Forum Pemuda NTT Sumut Minta Hak Keluarga Korban Ledakan Grand Polonia Dipenuhi

Juli Rambe • Dipublikasikan Rabu, 22 Juli 2026 | 17:40 WIB
EVAKUASI: Tim SAR gabungan saat mengevakuasi jasad kedua korban tewas ledakan di Grand Polonia Medan, Selasa (21/7/2026). (Dok: Gusman/Sumut Pos)
EVAKUASI: Tim SAR gabungan saat mengevakuasi jasad kedua korban tewas ledakan di Grand Polonia Medan, Selasa (21/7/2026). (Dok: Gusman/Sumut Pos)

 

MEDAN, SUMUT POS- Forum Pemuda Nusa Tenggara Timur (NTT) Wilayah Sumatera Utara mendesak pihak majikan dan penyalur tenaga kerja bertanggung jawab atas meninggalnya Ros, asisten rumah tangga (ART) asal Kabupaten Nagekeo, NTT, yang menjadi korban ledakan di Kompleks Grand Polonia, Kecamatan Medan Polonia.

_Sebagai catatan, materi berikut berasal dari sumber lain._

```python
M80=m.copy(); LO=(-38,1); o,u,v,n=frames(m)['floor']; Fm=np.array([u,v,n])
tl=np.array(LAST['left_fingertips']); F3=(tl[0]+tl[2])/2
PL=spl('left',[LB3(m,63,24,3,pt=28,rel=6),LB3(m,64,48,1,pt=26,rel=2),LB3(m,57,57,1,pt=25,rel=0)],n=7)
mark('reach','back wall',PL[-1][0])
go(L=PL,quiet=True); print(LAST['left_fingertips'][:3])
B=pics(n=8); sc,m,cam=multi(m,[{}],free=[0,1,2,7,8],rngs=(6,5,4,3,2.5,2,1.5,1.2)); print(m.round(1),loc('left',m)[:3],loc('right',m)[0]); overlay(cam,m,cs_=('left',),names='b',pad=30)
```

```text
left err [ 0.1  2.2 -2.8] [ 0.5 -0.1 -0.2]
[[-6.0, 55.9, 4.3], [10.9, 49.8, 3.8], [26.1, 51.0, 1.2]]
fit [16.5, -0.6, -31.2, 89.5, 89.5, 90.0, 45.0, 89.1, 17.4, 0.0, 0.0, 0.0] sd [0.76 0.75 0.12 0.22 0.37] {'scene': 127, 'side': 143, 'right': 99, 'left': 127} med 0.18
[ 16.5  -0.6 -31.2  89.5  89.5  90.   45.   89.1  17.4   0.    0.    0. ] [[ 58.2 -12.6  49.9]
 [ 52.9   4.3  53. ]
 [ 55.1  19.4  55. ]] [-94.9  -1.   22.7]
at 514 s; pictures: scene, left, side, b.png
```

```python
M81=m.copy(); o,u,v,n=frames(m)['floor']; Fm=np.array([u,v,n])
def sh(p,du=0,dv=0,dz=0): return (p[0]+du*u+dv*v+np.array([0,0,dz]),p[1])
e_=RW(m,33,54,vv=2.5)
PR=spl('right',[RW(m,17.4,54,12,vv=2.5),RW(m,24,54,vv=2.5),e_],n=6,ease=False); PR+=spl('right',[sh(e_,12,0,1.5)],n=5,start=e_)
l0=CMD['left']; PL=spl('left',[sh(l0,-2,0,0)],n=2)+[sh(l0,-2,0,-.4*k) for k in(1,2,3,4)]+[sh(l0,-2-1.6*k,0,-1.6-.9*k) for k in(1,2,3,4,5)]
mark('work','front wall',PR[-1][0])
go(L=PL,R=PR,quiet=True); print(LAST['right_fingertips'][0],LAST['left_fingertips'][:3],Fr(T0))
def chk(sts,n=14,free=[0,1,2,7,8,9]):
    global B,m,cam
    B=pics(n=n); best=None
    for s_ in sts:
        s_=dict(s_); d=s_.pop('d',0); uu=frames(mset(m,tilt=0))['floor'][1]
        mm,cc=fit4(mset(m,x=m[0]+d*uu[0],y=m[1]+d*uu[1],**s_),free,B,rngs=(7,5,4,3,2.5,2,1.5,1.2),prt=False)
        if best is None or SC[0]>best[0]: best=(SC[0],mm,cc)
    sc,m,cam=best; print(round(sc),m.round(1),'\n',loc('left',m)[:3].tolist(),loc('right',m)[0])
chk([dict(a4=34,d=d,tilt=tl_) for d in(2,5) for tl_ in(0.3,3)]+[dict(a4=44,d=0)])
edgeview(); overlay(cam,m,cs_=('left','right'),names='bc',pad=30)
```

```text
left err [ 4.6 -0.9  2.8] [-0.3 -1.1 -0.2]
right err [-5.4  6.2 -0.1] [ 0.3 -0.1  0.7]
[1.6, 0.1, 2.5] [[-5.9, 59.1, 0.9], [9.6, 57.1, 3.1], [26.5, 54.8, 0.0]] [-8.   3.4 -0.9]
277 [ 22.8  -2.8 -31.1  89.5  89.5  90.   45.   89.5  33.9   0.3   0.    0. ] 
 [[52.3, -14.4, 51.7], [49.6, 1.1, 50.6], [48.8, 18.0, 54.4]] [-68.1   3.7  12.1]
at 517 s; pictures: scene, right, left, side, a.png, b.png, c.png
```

Ros merupakan satu dari tiga korban meninggal dunia dalam ledakan yang menghancurkan rumah di Jalan Perhubungan Udara/Mustang, Senin (20/7/2026).

Ketua Forum Pemuda NTT Wilayah Sumut, Devis Abuimau Karmoy, menyampaikan duka cita atas meninggalnya Ros. Menurutnya, selain mengusut penyebab ledakan, hak-hak keluarga korban juga harus menjadi perhatian.

Baca Juga: Komisi 1 Minta Usut Tuntas Penyebab Ledakan Rumah di Grand Polonia, Robi Barus : Harus Ada yang Bertanggung Jawab

"Kami turut berduka cita atas meninggalnya saudari Ros. Kami berharap seluruh hak keluarga almarhumah dapat dipenuhi dan ada tanggung jawab dari pihak-pihak terkait," ujarnya dalam keterangan tertulis, Rabu (22/7/2026).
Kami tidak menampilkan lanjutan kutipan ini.